Nr. 2 des vorliegenden Antrages ist schon aus formalen Gründen nicht tragfähig, weil der Landtag nicht für die hier vertretenen Parteien eine Selbstverpflichtung beschließen kann. Aber wir sind auch inhaltlich anderer Auffassung. Wir gehören - das ist deutlich geworden - nun wahrlich nicht zu den hauptsächlichen Spendenempfängern in unserem Land, aber wir halten es wohl für möglich, Spenden nach klaren rechtlichen und ethischen Maßstäben anzunehmen.

(Zustimmung von Siegfried Borgwardt, CDU, und von Markus Kurze, CDU)

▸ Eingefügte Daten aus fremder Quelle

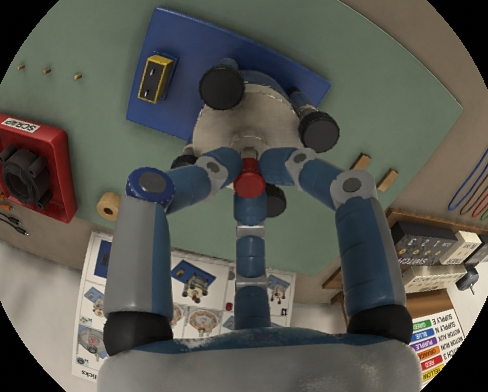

Dabei muss ausgeschlossen werden, dass mit der Spende eine Gegenleistung der Politik einhergeht.

Auch für einen generellen Verzicht von Spenden von Auftragnehmern des Landes sehen wir keinen Anlass. Die in Ihrem Antrag enthaltene Unterstellung will ich ausdrücklich zurückweisen. Denn Sie unterstellen nicht nur den Spendern, dass sie für ihre Zahlung eine Gegenleistung erwarten. Sie unterstellen auch den verantwortlichen Mitarbeiterinnen und Mitarbeitern in den Ministerien und der Landesverwaltung, die mit der Vergabe öffentlicher Aufträge betraut sind, dass sie sich darauf einlassen würden, sachfremde Kriterien in ihre Entscheidungen einfließen zu lassen und sich womöglich sogar der Untreue schuldig zu machen.

(Zustimmung bei der SPD)

Ich glaube nicht, dass Sie das pauschal so sagen wollten, aber schließlich läuft es darauf hinaus.

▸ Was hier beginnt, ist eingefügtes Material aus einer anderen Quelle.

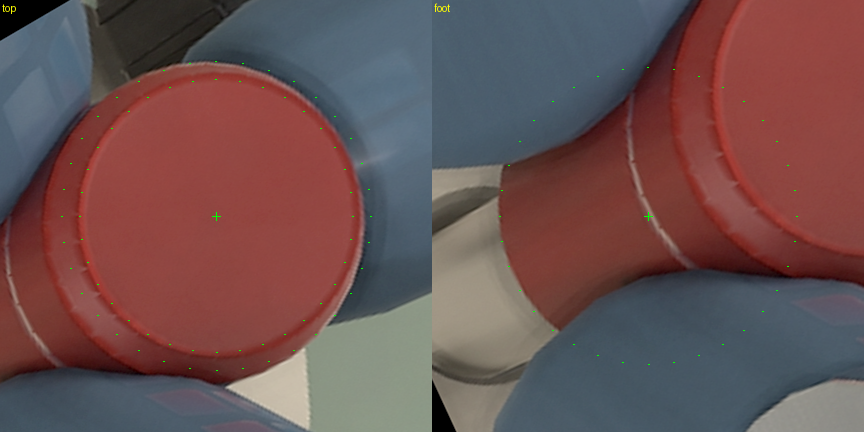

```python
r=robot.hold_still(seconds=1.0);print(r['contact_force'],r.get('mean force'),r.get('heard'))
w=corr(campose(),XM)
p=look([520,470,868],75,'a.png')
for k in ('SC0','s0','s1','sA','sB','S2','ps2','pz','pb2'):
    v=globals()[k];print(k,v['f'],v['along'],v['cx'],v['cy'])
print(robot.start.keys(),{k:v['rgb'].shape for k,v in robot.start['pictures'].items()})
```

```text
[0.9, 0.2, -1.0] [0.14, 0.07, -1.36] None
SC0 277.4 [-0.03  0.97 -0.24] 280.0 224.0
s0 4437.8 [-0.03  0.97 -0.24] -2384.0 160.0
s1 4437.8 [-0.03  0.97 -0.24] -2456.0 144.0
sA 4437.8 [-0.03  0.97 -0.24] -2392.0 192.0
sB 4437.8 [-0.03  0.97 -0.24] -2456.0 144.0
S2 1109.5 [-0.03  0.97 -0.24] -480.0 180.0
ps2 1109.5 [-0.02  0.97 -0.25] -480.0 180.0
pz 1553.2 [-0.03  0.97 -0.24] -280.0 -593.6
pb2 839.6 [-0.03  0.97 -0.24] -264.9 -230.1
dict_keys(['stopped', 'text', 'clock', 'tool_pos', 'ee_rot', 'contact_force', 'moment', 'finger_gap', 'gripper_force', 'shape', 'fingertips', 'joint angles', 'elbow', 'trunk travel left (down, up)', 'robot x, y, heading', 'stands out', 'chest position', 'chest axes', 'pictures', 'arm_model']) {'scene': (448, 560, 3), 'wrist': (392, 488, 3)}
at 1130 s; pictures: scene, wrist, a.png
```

(Siegfried Borgwardt, CDU: Genauso ist das!)

Das ist nicht nur ungerecht, das ist - lassen Sie mich das aus eigener Erfahrung aus meiner Tätigkeit an der Spitze eines Ministeriums sagen - auch völlig lebensfremd.

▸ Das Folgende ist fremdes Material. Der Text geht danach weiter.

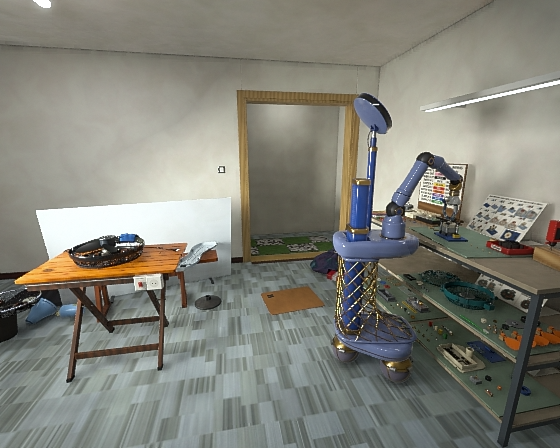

Meine sehr verehrten Damen und Herren! Die in Rede stehenden Spenden des ISW fallen ja nicht dadurch auf, dass die spendende Institution Landesaufträge erhalten hat. Nein, sie fallen auf, weil das Vergabeverfahren nicht korrekt gelaufen ist, und sie fallen auf, weil nicht allgemein an eine Partei gespendet wurde, sondern nahezu exklusiv an die Ortsvereine, denen der damalige Minister und der damalige Staatssekretär angehörten.

Ja, diese Auffälligkeiten gehören weiter aufgeklärt. Aber sie rechtfertigen es nicht, alle Spender unter Generalsverdacht zu stellen, die Aufgaben für unser Land erledigen.

(Zustimmung bei der SPD)

Von Nr. 3 Ihres Antrags, liebe Kolleginnen und Kollegen der LINKEN, wissen Sie selbst, dass das gar nicht umsetzbar ist. Wir können mit einem Landtagsbeschluss nicht die Regelungen des Parteiengesetzes aushebeln. Wir Sozialdemokratinnen und Sozialdemokraten sind gern bereit, über eine Fortentwicklung des Parteiengesetzes und des Spendenrechtes hin zu mehr Transparenz zu sprechen. Der Ort, darüber zu entscheiden, ist nicht unser Landtag, sondern der Deutsche Bundestag.

Mein letzter Satz: Weil aber der Anlass so ernst ist und deshalb jeder Vorschlag diskussionswürdig ist, plädieren wir für die Überweisung des Antrages in den Finanzausschuss. - Herzlichen Dank.